Hawthorn Vans opening brings skatboarding legends
BY NATASHA WASINSKI Special to Sun-Times Media April 19, 2013 7:46PM
Brian Teresi, 16, of Vernon Hills gets autographs from pro skateboarders John Cardiel and Tony Alva at the new Vans store in Westfield Hawthorn Mall on Sunday, April 14. | Natasha Wasinski~For Sun-Times Media
Updated: May 21, 2013 6:03AM
Megan Kiram’s heart raced when she stopped by a coffee shop in Westfield Hawthorn Mall in Vernon Hills before work Sunday afternoon, April 14, then spotted a dreadlocked man inside the store nonchalantly ordering a tea.
Instantly, the 19-year-old realized it was skateboarding legend Tony Alva, flanked by fellow pro-athlete John Cardiel.
“I was freaking out,” said Kiram, of Vernon Hills.
Alva and Cardiel were in town to promote skate-shoe retailer Vans’ newest store at Hawthorn Mall, where Kiram works.
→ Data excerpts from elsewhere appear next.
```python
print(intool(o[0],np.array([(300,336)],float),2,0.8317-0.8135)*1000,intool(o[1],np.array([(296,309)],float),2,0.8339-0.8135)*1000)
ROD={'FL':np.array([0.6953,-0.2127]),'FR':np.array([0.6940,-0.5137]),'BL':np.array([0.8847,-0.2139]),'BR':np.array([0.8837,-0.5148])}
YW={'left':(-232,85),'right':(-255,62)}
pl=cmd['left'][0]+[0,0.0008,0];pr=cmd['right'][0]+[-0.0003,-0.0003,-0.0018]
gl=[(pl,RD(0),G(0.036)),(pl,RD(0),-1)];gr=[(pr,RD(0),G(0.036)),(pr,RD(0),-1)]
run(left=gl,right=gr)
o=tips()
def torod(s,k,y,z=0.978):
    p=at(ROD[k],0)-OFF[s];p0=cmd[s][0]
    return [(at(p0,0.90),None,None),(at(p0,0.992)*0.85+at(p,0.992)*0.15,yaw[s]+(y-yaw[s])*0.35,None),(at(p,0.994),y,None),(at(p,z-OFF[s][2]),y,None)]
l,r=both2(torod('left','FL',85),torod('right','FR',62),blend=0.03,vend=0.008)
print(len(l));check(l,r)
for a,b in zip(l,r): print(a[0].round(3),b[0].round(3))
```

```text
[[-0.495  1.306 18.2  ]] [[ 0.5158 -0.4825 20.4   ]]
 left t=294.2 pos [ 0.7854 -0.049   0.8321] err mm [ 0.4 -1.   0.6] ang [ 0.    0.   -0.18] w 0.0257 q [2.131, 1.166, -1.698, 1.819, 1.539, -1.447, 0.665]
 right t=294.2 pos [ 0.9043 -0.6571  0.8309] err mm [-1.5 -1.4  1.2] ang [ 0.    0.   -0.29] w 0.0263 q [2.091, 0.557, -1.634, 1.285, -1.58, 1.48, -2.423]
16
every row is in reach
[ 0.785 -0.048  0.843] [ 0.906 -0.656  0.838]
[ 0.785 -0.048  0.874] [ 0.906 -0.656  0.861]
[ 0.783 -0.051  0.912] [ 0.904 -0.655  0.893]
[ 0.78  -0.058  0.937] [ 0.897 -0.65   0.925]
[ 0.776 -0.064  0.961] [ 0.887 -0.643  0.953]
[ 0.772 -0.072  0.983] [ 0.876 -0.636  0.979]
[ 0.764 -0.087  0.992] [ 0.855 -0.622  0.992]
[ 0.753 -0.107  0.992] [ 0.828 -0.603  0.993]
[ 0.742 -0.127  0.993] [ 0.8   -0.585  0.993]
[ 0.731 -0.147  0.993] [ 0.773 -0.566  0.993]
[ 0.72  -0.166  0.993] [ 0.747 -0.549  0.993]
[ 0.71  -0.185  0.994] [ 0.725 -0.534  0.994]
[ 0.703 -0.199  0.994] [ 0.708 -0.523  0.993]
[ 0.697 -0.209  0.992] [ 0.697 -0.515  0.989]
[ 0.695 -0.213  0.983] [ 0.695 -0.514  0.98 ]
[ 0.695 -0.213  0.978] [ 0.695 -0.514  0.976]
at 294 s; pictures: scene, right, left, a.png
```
A crowd of roughly 50, mostly-male fans didn’t hide their excitement at the chance to kick it with the California skateboarders.
“I think it’s really tight,” Brian Teresi, 16, said of the meet-and-greet, especially since his black sneakers now sport the skateboarders’ autographs.
A near-speechless Joseph Brignon traveled two hours from Normal to meet Cardiel.
“He’s the man,” the 21-year-old said.
It was dumb luck for Long Grove resident Richie Cellura to be at the mall the same day as his idol, 55-year-old Alva, who is considered by many fans to be one of most influential skateboarders of all time.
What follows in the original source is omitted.